07 April 2007

Bali High

or: Where do your ideas come from?

One midnight in Ubud, I lay awake in fear.

Why? It didn’t make any sense. Just suddenly, after a pleasant day, now at rest in a lovely resort, I couldn’t sleep for a subtle buzz of indefinite fear. This happens to everyone occasionally, I like to think: we lie awake stewing in some metaphysical terror. But this felt different. This had the mundane feel of a reaction to something I’d eaten. Some Balinese spice. A bad peanut.

Or maybe it's an allergy, I thought—a sensitivity, to be medically correct—to the intense Hindu-animism all around us in Bali; as my body was being harried by mosquitoes, so was my mind being harried by rogue spirits. I wasn’t accustomed to fending them off. In an hour or two it went away & I fell asleep.

So that happened & as one does with minor mysteries, I passively continued to ponder it for the rest of the week. Today, clearly emerging from that unconscious ponder, I woke up from a dream about a Balinese beer that affected its drinkers with a minor sensation of acrophobia: a fear of heights. You didn’t get drunk on it. Rather, the more you drank, the more afraid of heights you got.

E was delighted with this dream, as was I, & we spent breakfast talking about the ways in which this would make a great comic premise to a short story or a play. (It would be an excellent basis for an improv exercise, if nothing else.) Think about it: How would an Animal House party behave under the influence of AcroBrews?

I’m imagining light drinkers doing things like standing on step stools, a seated crowd daring each other another to go one rung higher (drinking songs called “Upseedaisy” & “One More Rung!” & “Falling Off the Wagon”), catching each other when someone balks & hunkers down again, impressed with the bravery of getting to the third & final step; most impressed if they jump. People might fling themselves onto mattresses or into swimming pools, just to feel the exaggerated rush of falling.

A few more drinks & standing up by itself becomes a little crazy, one’s feet being So Far Down. Dude, I was like, Soooo HIGH. Literally. Giggling friends might start on their knees, holding hands for strength, then rise to their feet on the count of 3—each of them ducking a little—and (leaving behind one guy who just can’t do it but waves them on), running across a courtyard screaming & laughing, triumphant when they reach the other side & all sit down again in a rush.

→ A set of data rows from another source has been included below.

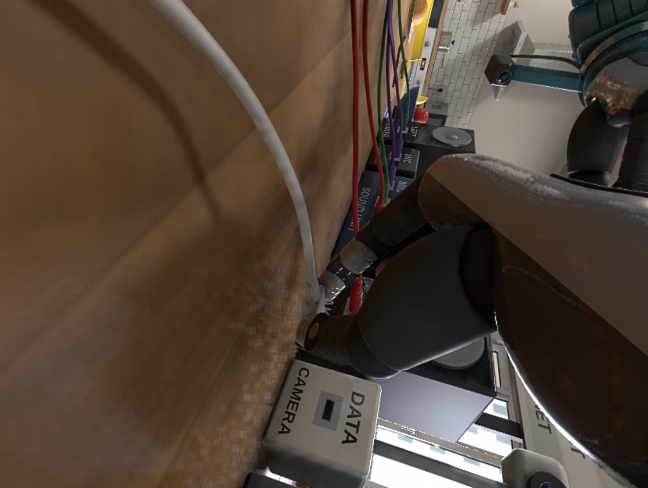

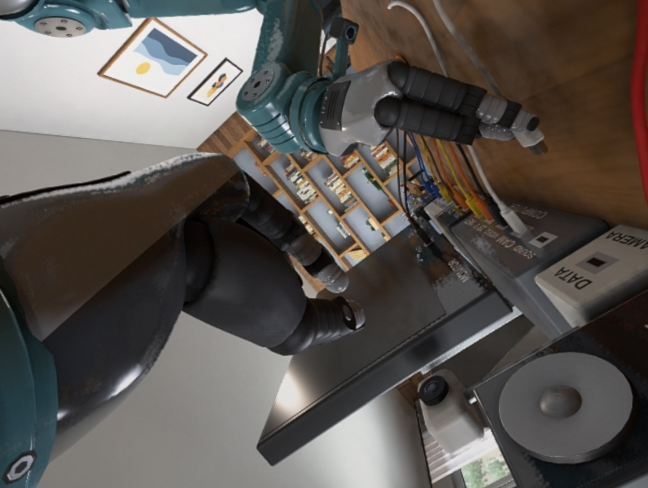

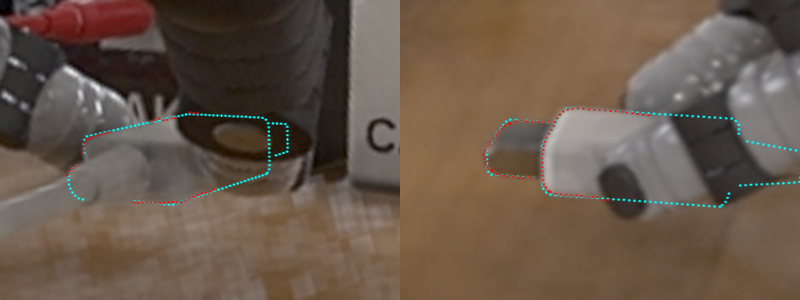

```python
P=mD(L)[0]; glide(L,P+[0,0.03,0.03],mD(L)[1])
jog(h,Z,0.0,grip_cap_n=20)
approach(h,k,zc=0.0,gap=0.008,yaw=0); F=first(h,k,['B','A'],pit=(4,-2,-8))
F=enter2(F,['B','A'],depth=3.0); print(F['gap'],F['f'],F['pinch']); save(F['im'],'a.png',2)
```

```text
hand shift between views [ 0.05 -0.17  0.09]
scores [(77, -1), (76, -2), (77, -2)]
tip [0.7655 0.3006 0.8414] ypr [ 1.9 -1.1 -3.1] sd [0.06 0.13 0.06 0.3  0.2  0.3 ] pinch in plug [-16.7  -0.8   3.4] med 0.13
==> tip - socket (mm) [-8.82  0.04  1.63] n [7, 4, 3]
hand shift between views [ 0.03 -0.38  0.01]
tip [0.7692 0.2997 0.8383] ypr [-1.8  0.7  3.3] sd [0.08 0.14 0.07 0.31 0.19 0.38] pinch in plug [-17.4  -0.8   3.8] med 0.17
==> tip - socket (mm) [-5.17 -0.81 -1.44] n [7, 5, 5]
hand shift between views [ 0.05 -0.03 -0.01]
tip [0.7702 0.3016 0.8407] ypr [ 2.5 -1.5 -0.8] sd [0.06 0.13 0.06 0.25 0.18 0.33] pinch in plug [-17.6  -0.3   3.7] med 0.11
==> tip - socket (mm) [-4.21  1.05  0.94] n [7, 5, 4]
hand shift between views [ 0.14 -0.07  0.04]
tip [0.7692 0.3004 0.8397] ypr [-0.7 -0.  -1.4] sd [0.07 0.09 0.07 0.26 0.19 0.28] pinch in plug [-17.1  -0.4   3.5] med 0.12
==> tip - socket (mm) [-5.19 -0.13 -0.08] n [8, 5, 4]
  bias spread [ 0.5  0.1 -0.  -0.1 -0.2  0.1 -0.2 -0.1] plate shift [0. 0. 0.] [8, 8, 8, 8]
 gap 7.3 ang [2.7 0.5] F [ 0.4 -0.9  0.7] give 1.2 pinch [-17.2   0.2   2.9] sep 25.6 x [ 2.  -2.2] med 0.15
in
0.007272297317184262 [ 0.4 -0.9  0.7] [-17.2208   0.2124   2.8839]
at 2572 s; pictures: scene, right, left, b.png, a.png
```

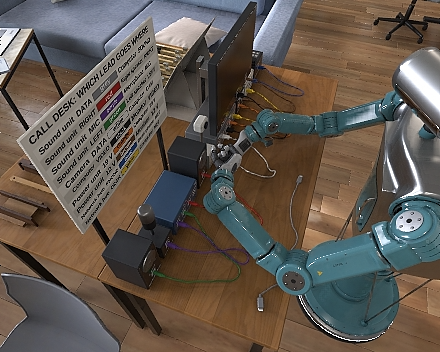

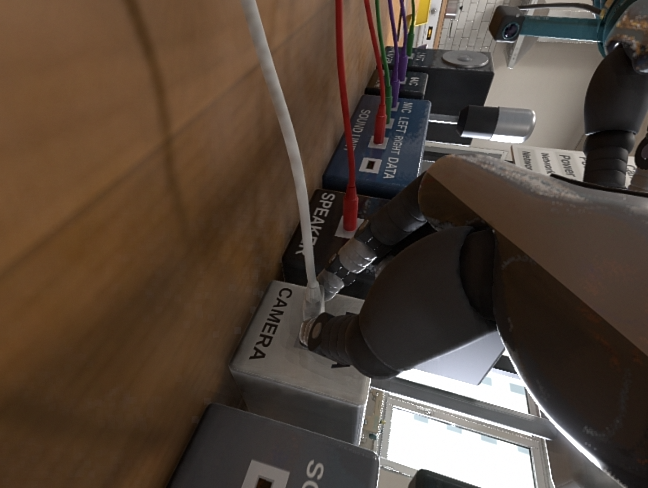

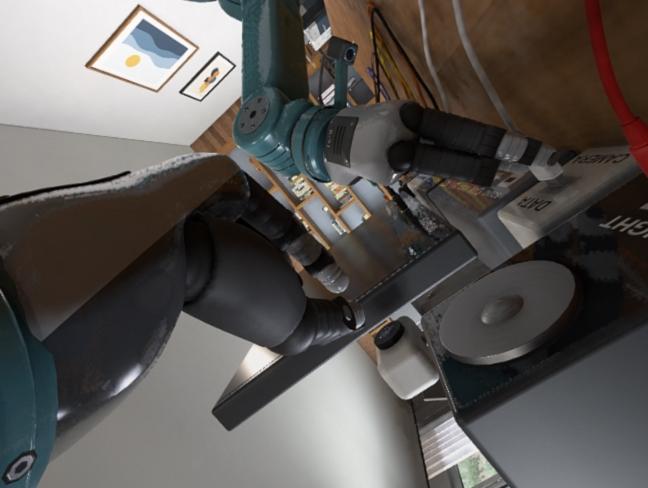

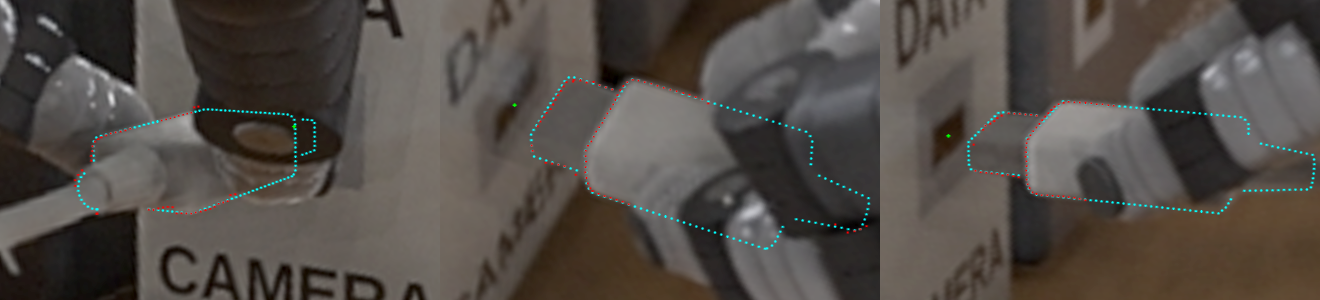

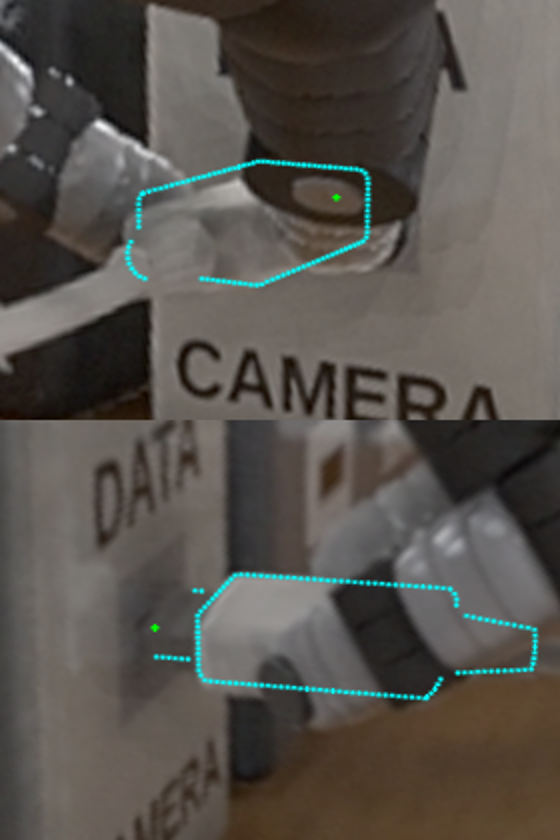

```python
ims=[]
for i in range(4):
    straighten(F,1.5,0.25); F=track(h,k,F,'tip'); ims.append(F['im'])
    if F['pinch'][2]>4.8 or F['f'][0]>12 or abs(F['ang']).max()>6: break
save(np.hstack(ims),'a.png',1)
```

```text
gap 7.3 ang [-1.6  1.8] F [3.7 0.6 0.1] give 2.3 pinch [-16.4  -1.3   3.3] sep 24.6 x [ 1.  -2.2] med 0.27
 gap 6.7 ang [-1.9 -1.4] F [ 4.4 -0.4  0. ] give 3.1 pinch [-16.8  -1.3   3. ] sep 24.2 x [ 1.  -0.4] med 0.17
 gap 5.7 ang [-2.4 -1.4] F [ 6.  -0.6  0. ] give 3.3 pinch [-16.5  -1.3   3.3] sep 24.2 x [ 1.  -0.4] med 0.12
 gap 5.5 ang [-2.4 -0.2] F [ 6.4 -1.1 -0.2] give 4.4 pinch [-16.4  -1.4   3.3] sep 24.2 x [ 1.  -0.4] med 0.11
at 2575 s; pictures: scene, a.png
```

Staircases would become centers of ruthless party games. People would get injured, of course. Take it from someone who has broken her foot jumping for joy (sober): you can hurt yourself falling very short distances.

Near overdose, being on anything but the bare dirt is too high up & when you’re close to passing out you lie there hugging the earth, forehead pressed to the ground, terrified that even that is not solid enough, for what if the ground caves and you fall anyway, right through the earth, all the way through, & then fall & fall & fall forever.

Who would drink such a thing? Lots of people, I think. A buzz is a buzz, & fear is a good buzz. (Anyone remember Louis Wu’s freefall bed in Ringworld?) Teenagers would drink it, of course. Extreme sport enthusiasts who have lost their respect for actual dangers. Maybe a therapy for adrenaline junkies: a way to feel the danger without risking life & limb. A controlled means to challenge & master your fear, used as part of a physical discipline. Depressed people who no longer feel anything, but crave the sensation. A test for mountain climbers & bridge building crews.

If holding your liquor is an accepted test of manhood, I think a tolerance for fear would be even more attractive. It would really mean something to 'Stand Tall'. Or to 'Hold Your Ground'. Biker dudes would sit on cushions on the floor, Japanese style. Bar fights would be spectacular & strange.

Anyway: in answer to Where Do My Ideas Come From—that’s one story.

1 Comments:

Blogger Unknown said...

thought about the fear of falling beer stuff. played with it in my head some and came up with FEAR BEER. specially formulated by scientists and brew masters to tickle your amygdala (part of your brain responsible for pleasure as well as fear) and a given part of your frontal cortex. there'd be a line of them. each would engender a particular fear depending on the recipe. want to experience a particular phobia? fear not! we have the beer for you! want to experience olfactophobia (fear of smells)? we can formulate a wheat bear that will have you quivering in terror at the aroma of fresh pizza! great for parties! FEAR BEER because sometimes life isn't terrifying enough!